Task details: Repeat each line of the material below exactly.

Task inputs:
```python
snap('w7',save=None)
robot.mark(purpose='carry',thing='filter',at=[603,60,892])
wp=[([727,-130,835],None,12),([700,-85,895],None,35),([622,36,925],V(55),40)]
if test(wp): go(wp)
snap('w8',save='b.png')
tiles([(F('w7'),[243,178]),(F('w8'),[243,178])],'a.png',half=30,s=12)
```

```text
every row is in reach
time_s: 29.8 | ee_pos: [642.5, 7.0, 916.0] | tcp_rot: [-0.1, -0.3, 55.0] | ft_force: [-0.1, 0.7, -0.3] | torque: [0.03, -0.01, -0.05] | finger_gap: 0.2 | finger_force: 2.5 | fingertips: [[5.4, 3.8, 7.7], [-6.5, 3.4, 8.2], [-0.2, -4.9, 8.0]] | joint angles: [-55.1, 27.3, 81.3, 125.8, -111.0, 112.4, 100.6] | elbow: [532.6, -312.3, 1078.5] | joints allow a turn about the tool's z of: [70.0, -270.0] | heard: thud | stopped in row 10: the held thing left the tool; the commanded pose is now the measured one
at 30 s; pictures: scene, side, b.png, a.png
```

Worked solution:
```python
snap('w7',save=None)
robot.mark(purpose='carry',thing='filter',at=[603,60,892])
wp=[([727,-130,835],None,12),([700,-85,895],None,35),([622,36,925],V(55),40)]
if test(wp): go(wp)
snap('w8',save='b.png')
tiles([(F('w7'),[243,178]),(F('w8'),[243,178])],'a.png',half=30,s=12)
```

```text
every row is in reach
time_s: 29.8 | ee_pos: [642.5, 7.0, 916.0] | tcp_rot: [-0.1, -0.3, 55.0] | ft_force: [-0.1, 0.7, -0.3] | torque: [0.03, -0.01, -0.05] | finger_gap: 0.2 | finger_force: 2.5 | fingertips: [[5.4, 3.8, 7.7], [-6.5, 3.4, 8.2], [-0.2, -4.9, 8.0]] | joint angles: [-55.1, 27.3, 81.3, 125.8, -111.0, 112.4, 100.6] | elbow: [532.6, -312.3, 1078.5] | joints allow a turn about the tool's z of: [70.0, -270.0] | heard: thud | stopped in row 10: the held thing left the tool; the commanded pose is now the measured one
at 30 s; pictures: scene, side, b.png, a.png
```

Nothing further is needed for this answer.